The Ministry has already received funds from UNESCAP to build three tsunami warning towers in the Eastern, Northern and Southern Provinces and hopes to build another 25 towers by December 26  to mark the second anniversary of the disaster, according to the Times.
- Sri Lanka only needs twenty minutes to act on a tsunami warning. It took precisely 23 minutes on 17 July 2006, but action is being taken to shave off 3 minutes from the response time.
- There are 15-20 disaster management officials in each coastal district, mainly from the forces, giving a total of 15 x 10 = 150 in all. [One assumes different arrangements are in place for Jaffna, Mulativu, Mannar, Kilinochchi, Trinco, Batticaloa, Ampara districts which are not fully under government control]
- They have identified the vulnerable populations and trained them.
- They have also identified the evacuation paths and the safe locations to move the people to.
- The Police, not the disaster management personnel, have been issued megaphones to assist in evacuations, suggesting close coordination between the Police and the disaster personnel.
- Funds have been received for three warning towers, one each for the Northern, Eastern and Southern provinces.
- Funds have not been received, but will be sought for 25 additional towers.
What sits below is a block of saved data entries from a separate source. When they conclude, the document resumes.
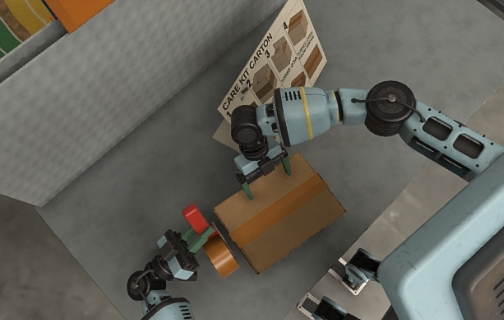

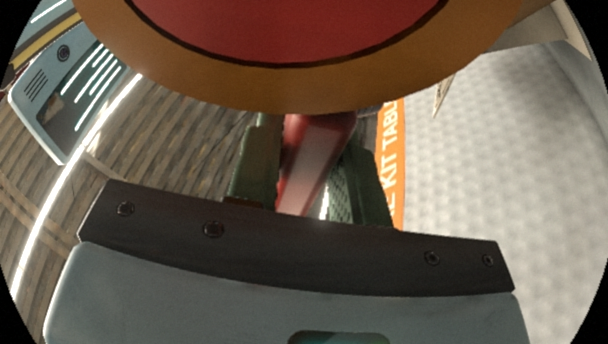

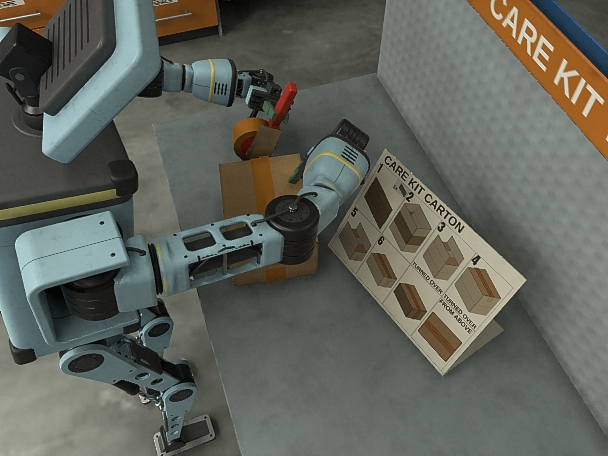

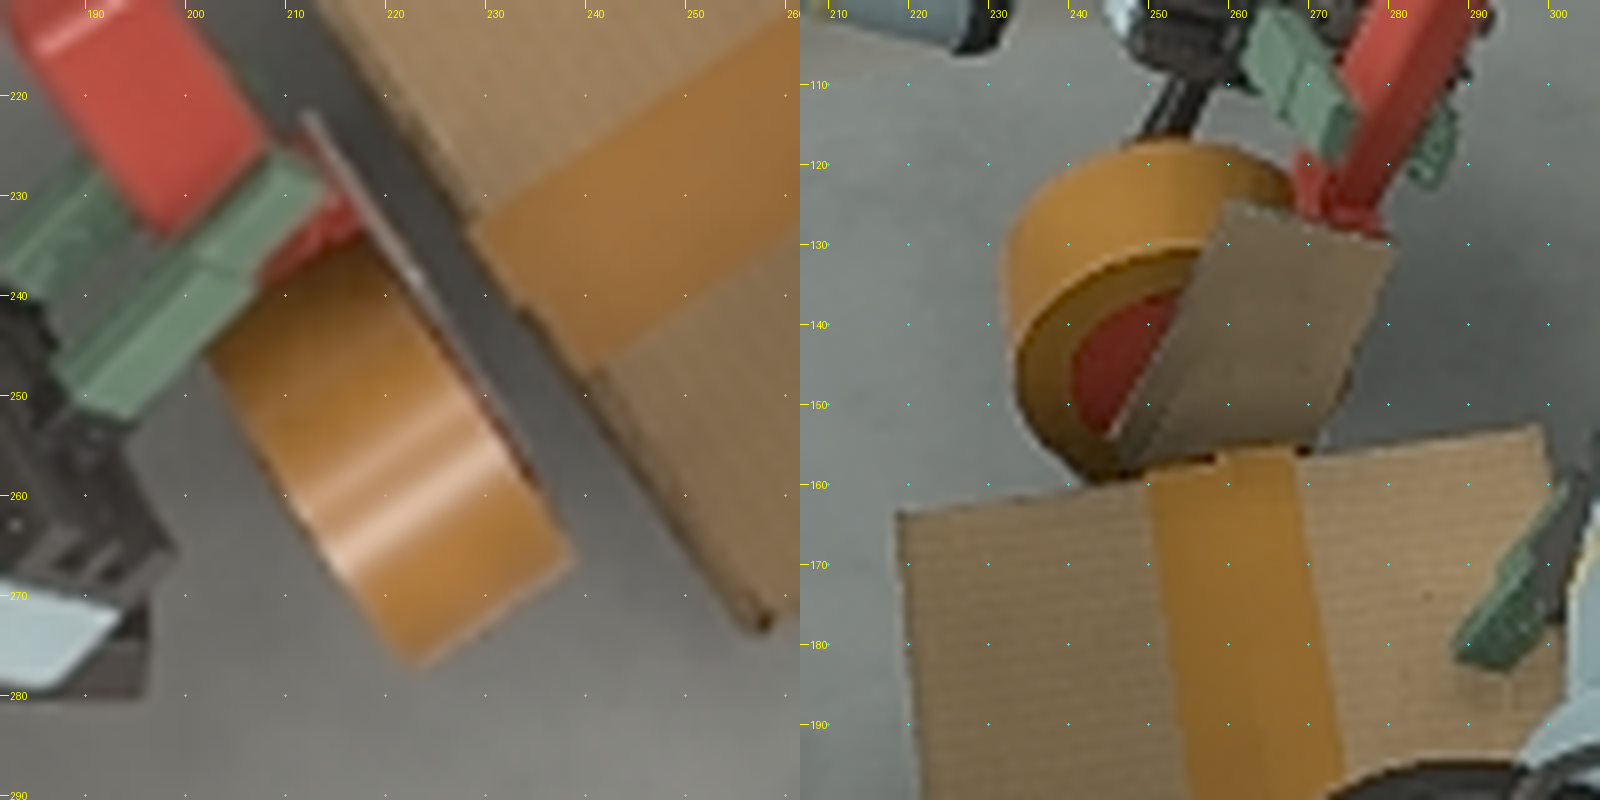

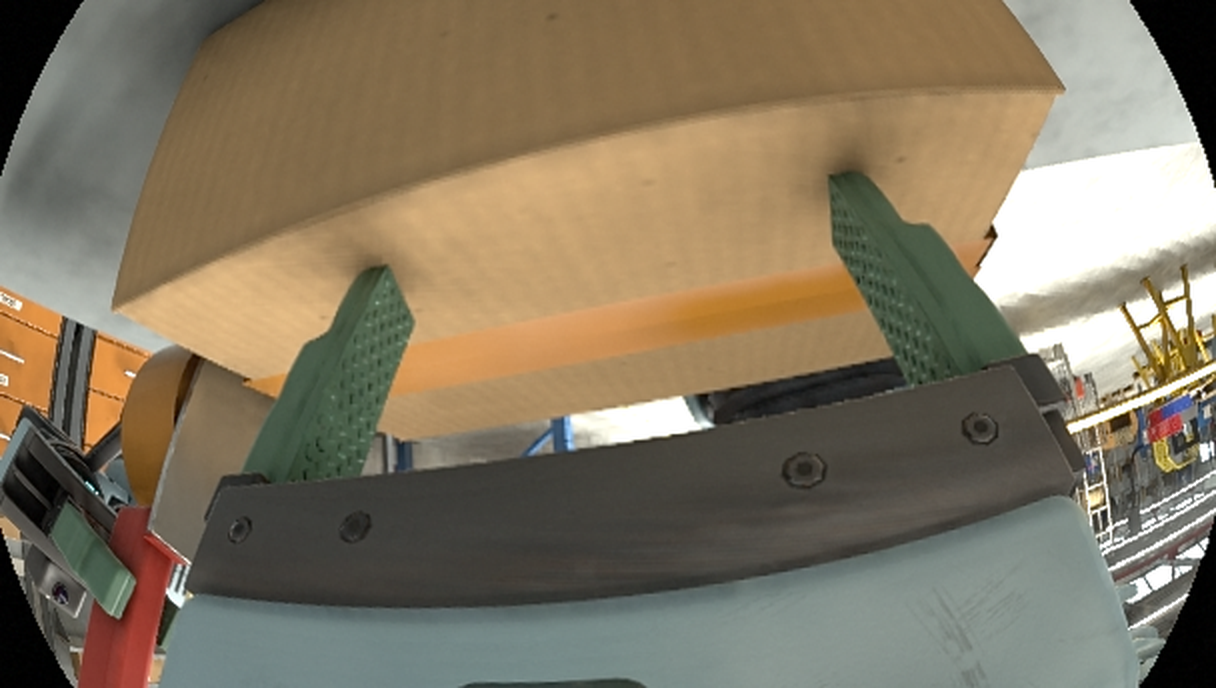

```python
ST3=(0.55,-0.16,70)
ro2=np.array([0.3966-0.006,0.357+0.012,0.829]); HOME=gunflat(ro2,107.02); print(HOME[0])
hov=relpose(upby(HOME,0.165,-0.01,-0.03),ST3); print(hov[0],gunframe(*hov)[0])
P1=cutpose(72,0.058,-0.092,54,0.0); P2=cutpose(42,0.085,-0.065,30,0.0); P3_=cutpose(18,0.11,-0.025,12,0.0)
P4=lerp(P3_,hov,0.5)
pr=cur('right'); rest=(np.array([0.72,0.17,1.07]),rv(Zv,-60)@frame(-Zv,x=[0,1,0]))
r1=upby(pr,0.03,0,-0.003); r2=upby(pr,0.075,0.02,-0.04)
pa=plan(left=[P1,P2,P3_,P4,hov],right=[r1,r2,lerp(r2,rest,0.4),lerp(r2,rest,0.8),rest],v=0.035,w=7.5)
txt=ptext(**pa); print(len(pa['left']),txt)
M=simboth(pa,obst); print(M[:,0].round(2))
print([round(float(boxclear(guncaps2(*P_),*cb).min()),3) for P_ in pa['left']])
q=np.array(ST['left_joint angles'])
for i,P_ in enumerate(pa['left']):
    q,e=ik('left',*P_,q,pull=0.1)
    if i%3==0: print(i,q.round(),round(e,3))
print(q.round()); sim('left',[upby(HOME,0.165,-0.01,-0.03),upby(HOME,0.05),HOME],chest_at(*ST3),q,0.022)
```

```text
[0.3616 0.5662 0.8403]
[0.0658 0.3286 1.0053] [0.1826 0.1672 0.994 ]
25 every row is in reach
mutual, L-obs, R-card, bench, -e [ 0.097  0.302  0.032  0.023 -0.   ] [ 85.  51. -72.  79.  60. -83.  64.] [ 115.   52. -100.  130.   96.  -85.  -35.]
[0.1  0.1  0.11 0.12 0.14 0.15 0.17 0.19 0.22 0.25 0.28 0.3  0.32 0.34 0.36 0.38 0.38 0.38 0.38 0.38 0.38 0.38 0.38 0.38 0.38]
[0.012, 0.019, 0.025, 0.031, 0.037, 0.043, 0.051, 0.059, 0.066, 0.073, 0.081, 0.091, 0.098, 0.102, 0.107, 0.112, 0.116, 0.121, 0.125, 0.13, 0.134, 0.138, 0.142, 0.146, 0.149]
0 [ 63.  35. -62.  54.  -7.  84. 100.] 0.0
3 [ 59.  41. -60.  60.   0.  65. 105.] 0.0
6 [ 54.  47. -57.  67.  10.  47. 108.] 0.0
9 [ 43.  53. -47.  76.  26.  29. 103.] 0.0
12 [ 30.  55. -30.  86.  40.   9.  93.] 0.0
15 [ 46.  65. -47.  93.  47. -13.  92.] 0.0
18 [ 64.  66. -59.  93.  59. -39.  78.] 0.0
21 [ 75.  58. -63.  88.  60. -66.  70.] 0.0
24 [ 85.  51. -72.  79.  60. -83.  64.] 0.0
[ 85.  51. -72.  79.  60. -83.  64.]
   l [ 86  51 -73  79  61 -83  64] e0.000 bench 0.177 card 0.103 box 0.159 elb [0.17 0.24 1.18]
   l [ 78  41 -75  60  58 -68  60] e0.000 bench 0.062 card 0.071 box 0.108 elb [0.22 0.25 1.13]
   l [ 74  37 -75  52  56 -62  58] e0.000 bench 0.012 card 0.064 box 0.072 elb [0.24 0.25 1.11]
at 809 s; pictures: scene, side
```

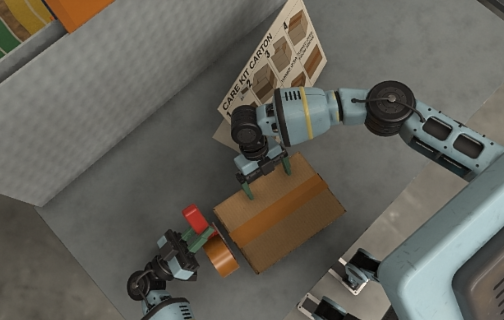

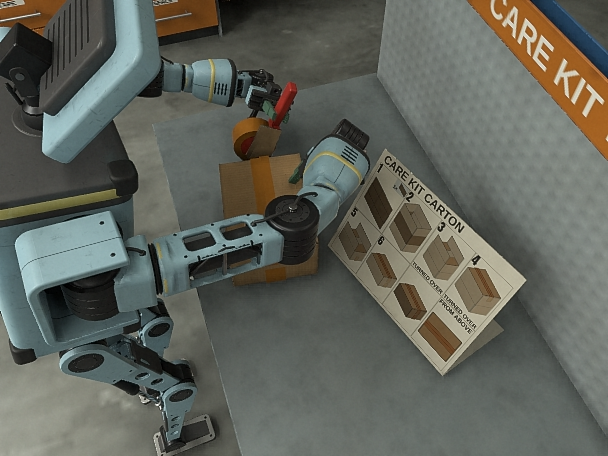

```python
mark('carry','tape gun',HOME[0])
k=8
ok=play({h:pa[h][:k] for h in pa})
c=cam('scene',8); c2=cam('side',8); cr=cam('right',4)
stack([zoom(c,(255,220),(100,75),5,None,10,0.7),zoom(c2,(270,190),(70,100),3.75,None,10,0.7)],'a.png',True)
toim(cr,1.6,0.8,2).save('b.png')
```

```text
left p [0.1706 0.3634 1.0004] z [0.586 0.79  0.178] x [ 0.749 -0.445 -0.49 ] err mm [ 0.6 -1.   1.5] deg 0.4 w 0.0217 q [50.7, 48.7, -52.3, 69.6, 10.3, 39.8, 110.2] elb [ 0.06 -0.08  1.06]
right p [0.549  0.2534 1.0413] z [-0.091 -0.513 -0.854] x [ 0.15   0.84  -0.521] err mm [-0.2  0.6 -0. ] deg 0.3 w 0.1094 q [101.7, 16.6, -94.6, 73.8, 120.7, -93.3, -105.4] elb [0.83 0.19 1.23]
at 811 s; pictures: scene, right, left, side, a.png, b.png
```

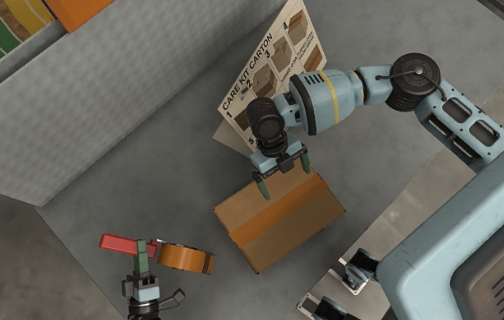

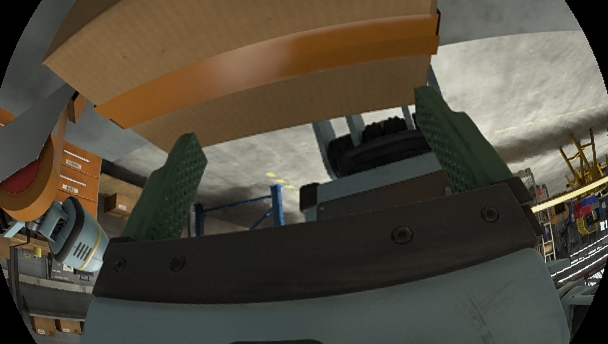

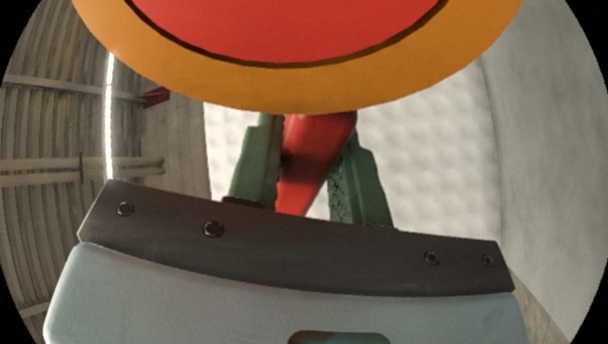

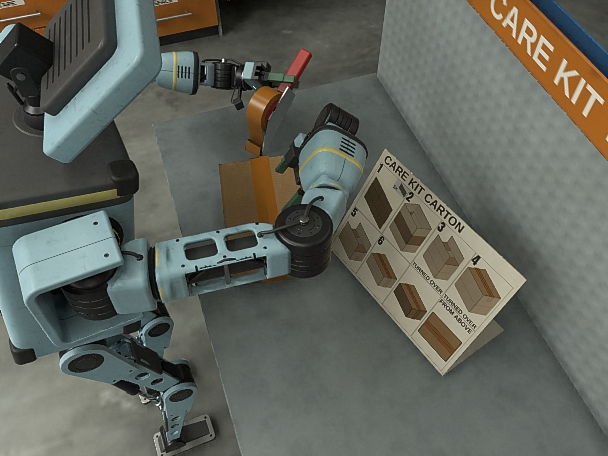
Fund raising, procurment under government procedures and construction will be all completed within five months, giving a total of 28 operational warning towers along the coastline by 26 December 2006.
If all this is true, there is no question that Sri Lanka is the country that is best prepared for a tsunami. On this strength alone, the Disaster Minister should be nominated to a UN post, shortly after the inauguration of the 28 warning towers on 26 December 2006. We have no doubt he will be accepted with acclaim.